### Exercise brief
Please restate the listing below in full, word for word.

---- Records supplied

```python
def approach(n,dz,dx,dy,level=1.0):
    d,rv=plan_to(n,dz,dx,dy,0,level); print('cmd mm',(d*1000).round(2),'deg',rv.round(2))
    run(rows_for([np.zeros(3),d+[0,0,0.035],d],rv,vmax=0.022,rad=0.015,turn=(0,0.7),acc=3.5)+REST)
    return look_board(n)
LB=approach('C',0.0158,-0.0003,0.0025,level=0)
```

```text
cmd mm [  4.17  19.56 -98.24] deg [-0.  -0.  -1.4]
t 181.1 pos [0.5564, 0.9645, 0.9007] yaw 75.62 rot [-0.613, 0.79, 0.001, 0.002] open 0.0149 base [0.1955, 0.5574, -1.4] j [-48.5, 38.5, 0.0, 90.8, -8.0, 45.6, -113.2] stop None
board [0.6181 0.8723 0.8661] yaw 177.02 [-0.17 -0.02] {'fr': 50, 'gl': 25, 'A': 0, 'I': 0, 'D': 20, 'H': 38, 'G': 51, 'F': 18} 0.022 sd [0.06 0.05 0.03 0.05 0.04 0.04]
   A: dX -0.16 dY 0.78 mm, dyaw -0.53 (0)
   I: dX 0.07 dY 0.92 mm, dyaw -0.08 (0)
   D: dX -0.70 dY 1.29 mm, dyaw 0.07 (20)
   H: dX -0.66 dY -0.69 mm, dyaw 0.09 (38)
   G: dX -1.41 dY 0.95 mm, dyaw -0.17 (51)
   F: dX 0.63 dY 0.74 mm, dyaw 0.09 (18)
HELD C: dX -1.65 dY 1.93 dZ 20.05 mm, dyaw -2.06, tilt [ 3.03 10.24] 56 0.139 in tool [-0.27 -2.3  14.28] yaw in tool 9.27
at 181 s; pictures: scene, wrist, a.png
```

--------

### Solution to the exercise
```python
def approach(n,dz,dx,dy,level=1.0):
    d,rv=plan_to(n,dz,dx,dy,0,level); print('cmd mm',(d*1000).round(2),'deg',rv.round(2))
    run(rows_for([np.zeros(3),d+[0,0,0.035],d],rv,vmax=0.022,rad=0.015,turn=(0,0.7),acc=3.5)+REST)
    return look_board(n)
LB=approach('C',0.0158,-0.0003,0.0025,level=0)
```

```text
cmd mm [  4.17  19.56 -98.24] deg [-0.  -0.  -1.4]
t 181.1 pos [0.5564, 0.9645, 0.9007] yaw 75.62 rot [-0.613, 0.79, 0.001, 0.002] open 0.0149 base [0.1955, 0.5574, -1.4] j [-48.5, 38.5, 0.0, 90.8, -8.0, 45.6, -113.2] stop None
board [0.6181 0.8723 0.8661] yaw 177.02 [-0.17 -0.02] {'fr': 50, 'gl': 25, 'A': 0, 'I': 0, 'D': 20, 'H': 38, 'G': 51, 'F': 18} 0.022 sd [0.06 0.05 0.03 0.05 0.04 0.04]
   A: dX -0.16 dY 0.78 mm, dyaw -0.53 (0)
   I: dX 0.07 dY 0.92 mm, dyaw -0.08 (0)
   D: dX -0.70 dY 1.29 mm, dyaw 0.07 (20)
   H: dX -0.66 dY -0.69 mm, dyaw 0.09 (38)
   G: dX -1.41 dY 0.95 mm, dyaw -0.17 (51)
   F: dX 0.63 dY 0.74 mm, dyaw 0.09 (18)
HELD C: dX -1.65 dY 1.93 dZ 20.05 mm, dyaw -2.06, tilt [ 3.03 10.24] 56 0.139 in tool [-0.27 -2.3  14.28] yaw in tool 9.27
at 181 s; pictures: scene, wrist, a.png
```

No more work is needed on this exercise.